The same quality flaws that have come to light in Massachusetts’ crackdown on sterile compounding pharmacies also may exist in many hospital pharmacies that formulate sterile preparations, according to a recent survey by the Institute for Safe Medication Practices (ISMP).
Three out of four (74%) of 412 survey respondents—most of them pharmacists—reported that contamination could be a risk for their facilities, and 13% said that contamination actually had occurred during the past year.
Those findings came as no surprise to Darryl S. Rich, PharmD, MBA, FASHP, a medication safety specialist at ISMP. Based on hospital visits he has made, Dr. Rich told Pain Medicine News, hospital pharmacies are “not quite there yet” in complying with U.S. Pharmacopeia (USP) Chapter <797> standards.
For hospital pharmacies trying to upgrade their facilities to comply with USP standards, it is “mostly the facility-based issues that are the toughest” to contend with, said Dr. Rich, noting that cramped pharmacy space was often the biggest obstacle. “When hospitals do it successfully,” he added, “it’s either because the pharmacy has moved or they were able to get space next door. In some cases, it is just not a priority to improve the pharmacy’s IV room.”
As a result, he continued, “a lot of pharmacies have gone to outsource vendors because they figured they couldn’t do it themselves, particularly with regard to higher-risk compounded products.” The problem, he said, was their “level of trust” that there were “regulatory bodies out there” that were evaluating the outsourcers and making sure they remained compliant. “That obviously turned out not to be true,” he said.
More Stringent Inspections
In the wake of the fungal meningitis outbreak, the inspections carried out during the resultant crackdown in Massachusetts were extremely rigorous. Of the 40 sterile compounding pharmacies that received unannounced visits by teams of internal investigators and outside consultant experts hired by the Department of Public Health (DPH), 11 were ordered to halt all or part of their compounding activities, and 21 were cited for minor infractions that since have been corrected. The serious violations included noncompliance with required USP standards for preparation, storage and dispensing of sterile products, including some hazardous medications. Several pharmacies were cited for faulty facility design and controls.
The thoroughness of the inspections contrasted sharply with the regulatory laxity that existed prior to the multistate meningitis outbreak, attributed to contaminated methylprednisolone shipped by the now-shuttered New England Compounding Center (NECC), of Framingham, Mass.

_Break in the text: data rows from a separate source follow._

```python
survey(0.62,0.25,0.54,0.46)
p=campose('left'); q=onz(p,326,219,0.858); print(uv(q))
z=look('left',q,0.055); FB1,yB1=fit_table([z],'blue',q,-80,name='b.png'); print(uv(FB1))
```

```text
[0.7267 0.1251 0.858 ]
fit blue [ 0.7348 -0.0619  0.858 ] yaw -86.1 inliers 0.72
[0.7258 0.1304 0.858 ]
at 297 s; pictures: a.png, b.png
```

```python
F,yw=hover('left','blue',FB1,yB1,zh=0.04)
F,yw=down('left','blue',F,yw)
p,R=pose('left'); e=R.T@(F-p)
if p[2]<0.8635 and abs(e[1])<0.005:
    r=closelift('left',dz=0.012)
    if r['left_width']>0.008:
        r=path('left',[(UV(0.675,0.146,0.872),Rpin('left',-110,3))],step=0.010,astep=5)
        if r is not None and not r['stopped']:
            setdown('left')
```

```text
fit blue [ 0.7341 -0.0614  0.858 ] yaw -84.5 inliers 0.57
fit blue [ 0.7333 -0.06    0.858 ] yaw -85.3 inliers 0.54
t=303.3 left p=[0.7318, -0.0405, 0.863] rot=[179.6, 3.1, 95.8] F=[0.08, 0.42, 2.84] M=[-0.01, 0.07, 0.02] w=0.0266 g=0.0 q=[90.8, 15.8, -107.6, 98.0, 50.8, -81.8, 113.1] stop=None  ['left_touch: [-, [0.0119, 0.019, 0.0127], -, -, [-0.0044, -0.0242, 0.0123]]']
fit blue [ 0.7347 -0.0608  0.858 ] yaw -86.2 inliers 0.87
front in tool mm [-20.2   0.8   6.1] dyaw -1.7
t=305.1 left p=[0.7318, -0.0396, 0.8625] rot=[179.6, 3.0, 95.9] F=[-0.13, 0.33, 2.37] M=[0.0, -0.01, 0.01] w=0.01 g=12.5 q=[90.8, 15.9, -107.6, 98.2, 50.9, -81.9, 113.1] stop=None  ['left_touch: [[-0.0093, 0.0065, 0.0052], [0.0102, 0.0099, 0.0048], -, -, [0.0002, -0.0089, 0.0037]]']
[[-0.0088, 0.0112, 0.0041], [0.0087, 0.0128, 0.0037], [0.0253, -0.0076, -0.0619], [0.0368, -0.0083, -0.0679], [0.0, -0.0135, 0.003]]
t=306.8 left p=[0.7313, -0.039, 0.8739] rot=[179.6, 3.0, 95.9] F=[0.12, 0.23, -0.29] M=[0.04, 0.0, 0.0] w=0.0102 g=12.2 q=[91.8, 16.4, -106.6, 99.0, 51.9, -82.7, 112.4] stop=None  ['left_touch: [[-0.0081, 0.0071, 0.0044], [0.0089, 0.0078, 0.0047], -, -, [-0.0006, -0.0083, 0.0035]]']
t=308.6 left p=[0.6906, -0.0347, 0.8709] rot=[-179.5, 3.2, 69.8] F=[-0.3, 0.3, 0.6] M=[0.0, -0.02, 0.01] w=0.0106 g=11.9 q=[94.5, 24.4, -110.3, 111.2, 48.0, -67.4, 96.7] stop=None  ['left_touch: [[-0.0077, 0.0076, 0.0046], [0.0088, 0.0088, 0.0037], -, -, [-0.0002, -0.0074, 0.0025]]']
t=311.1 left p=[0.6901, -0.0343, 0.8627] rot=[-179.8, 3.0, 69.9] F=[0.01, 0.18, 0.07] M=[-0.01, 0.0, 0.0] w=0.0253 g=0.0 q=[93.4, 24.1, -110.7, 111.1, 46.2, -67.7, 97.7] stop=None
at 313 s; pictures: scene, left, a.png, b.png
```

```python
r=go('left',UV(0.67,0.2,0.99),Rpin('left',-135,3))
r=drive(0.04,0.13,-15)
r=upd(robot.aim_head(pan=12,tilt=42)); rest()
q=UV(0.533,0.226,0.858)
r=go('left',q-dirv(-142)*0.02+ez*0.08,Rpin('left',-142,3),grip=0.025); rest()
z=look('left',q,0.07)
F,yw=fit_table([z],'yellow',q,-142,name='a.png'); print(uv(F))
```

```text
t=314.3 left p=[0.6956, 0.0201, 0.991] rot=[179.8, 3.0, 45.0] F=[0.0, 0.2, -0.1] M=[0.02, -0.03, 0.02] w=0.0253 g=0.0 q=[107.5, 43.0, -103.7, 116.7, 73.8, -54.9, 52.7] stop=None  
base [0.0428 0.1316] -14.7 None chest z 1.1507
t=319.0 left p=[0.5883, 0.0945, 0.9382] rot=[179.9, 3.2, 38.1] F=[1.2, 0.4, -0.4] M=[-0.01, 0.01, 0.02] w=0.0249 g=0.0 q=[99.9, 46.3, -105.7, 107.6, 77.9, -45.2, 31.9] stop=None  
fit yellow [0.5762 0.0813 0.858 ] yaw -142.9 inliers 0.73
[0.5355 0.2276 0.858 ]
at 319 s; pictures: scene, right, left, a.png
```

“When you’re under the microscope, you don’t just get the walk-through, you get the fine-toothed comb,” said Michael Cotugno, RPh, the director of pharmacy patient services at Brigham and Women’s Hospital, in Boston. Mr. Cotugno was a member of the pharmacy compounding oversight commission appointed by Gov. Deval Patrick to recommend actions to strengthen the state’s regulatory surveillance in the wake of the NECC-linked public health disaster.
The oversight commission’s chairman, Christian Hartman, PharmD, MBA, the director of clinical quality and patient safety at Wolters Kluwer, said that before the meningitis outbreak, the annual budget for the volunteer state Board of Registration in Pharmacy and inspection staff was insufficient to provide comprehensive inspections. The new FY 2014 budget submitted by Gov. Patrick is for $1.3 million. “The new funding is intended to support increased inspections of compounding pharmacies and increased training of inspectors,” according to the Massachusetts Budget and Policy Center. Under the current, FY2013 budget the board received $182,600.
Additionally, the DPH hired the pharmacy consulting firm Comprehensive Pharmacy Services (CPS) to help carry out the inspections. “We were able to provide the resources needed to establish a comprehensive checklist for the pharmacy inspections,” said Edward Choy, PharmD, a divisional vice president for CPS.
“They’re using pharmacists” for inspections now, Dr. Hartman said, “and that’s a good thing. The unfortunate piece,” he added, is that there are “a lot more pharmacies that are doing medium- to high-risk compounding.” He said that it was time that all compounding pharmacies, including those operating within the state’s hospital systems, receive the same level of scrutiny as the smaller outsource pharmacies targeted in the initial inspection wave. “Raising the bar for providing high-quality and safe compounding services is something pharmacists welcome,” said Dr. Hartman.
Hospital compounding practices may be among the next in line to undergo DPH scrutiny. “We expect that to be the case,” Mr. Cotugno said. “Obviously they started with where the problem came from. But when this broke in Massachusetts, the DPH contacted all the hospitals and said we want to make sure you’re doing all you can to be compliant with USP <797>.”
Constant Monitoring Required
That requires constant vigilance, Mr. Cotugno noted. “Just because you look good today, doesn’t mean that you’re going to look good tomorrow. That’s why you have to keep monitoring because you never know when someone is going to cut a corner. All it takes is one day for a break in technique” to occur, he said.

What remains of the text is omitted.